While complex sensors and actuators might be necessary to manipulate the kitchen of today, it would be easy to reorganize a kitchen of tomorrow that does not require complex sensors and actuators. As kitchens are the most commonly remodeled part of the home it is highly likely that the changes needed to realize automated kitchens in the near to mid-term will fall into place. The same is true in many other areas of endeavor.

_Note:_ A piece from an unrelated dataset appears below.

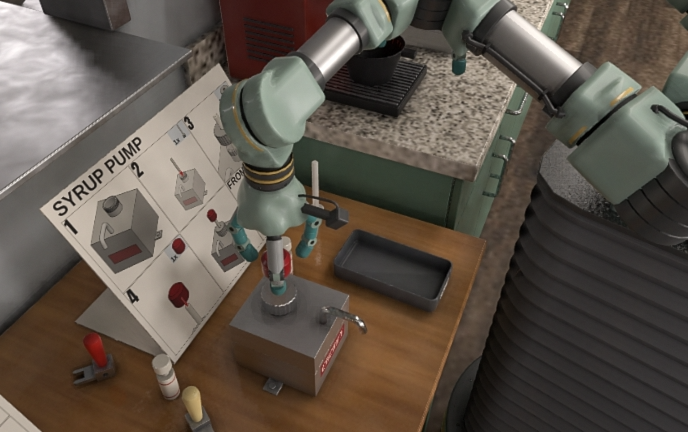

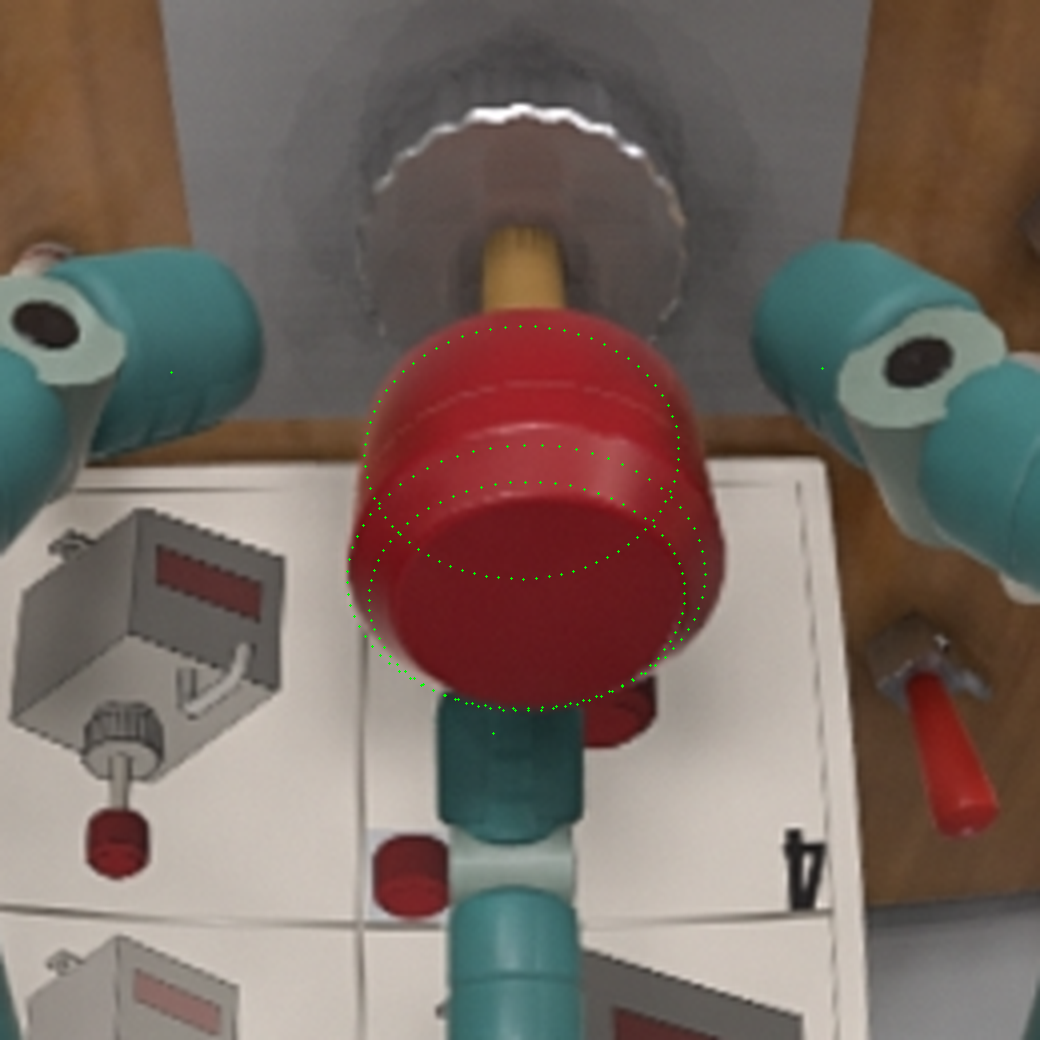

In my recently published book “Leadership Improvement: The IT Maturity Method” (and the http://theitmm.com  website) I discuss how dozens of different areas of endeavor will be affected by the impending technological transformation of society. While this text only covers a limited set of all of the different endeavors that will be affected in the next five to fifteen years, it does delve deep into some of the more complex reasoning activities and how they will be impacted. In particularly it delves into leadership and how Information Technology can dramatically impact how leadership is done. Exceptional leaders will no longer be heroes, instead exceptional leadership will become the ability to methodically and continuously create heroes.

We are not just looking at the disappearance of almost all driving jobs, the automobile insurance industry, and the parts of police, courts, hospitals, and prisons associated with vehicular issues. We will also be seeing food production, food preparation, education and other industries dramatically impacted.  This impact will also dramatically affect more intellectual activities such as leadership, finance, law, and medicine. The impact will not be due to just automation of these reasoning systems, for in the next five to fifteen years only partial automation of reasoning in these fields is possible. The impact will be more the integration of partial reasoning, reorientation to service, and social media. An example of reorientation to service would be legal systems moving away from legal technicalities and towards fostering of effective negotiation (or better yet integration) between legal entities. Details of this is discussed in my above mentioned book. 

With massive numbers of jobs in almost every endeavor being replaced in ten to fifteen years one might think that other jobs will appear. While this might have happened in the past, for example teamsters moved from working with teams of horses to driving trucks, in this case similar moves will not be made. Yes there will be some new jobs in maintenance of more complex vehicles, but it will likely be just minimal growth that will likely be offset by other automation improvements. It is unquestionable that the number of jobs available will shrink to just a fraction of what it is today. 

No society can cope with 80-90% unemployment. The societies that adapt the most effectively will succeed.  Those that don’t will fail big time. When the electorate wakes up and recognizes that their jobs too will evaporate in the mid future, it will become abundantly obvious that they will need to choose leaders that cannot only adapt to these changes but also take advantage of these changes. The political debates of today will become inconsequential very quickly.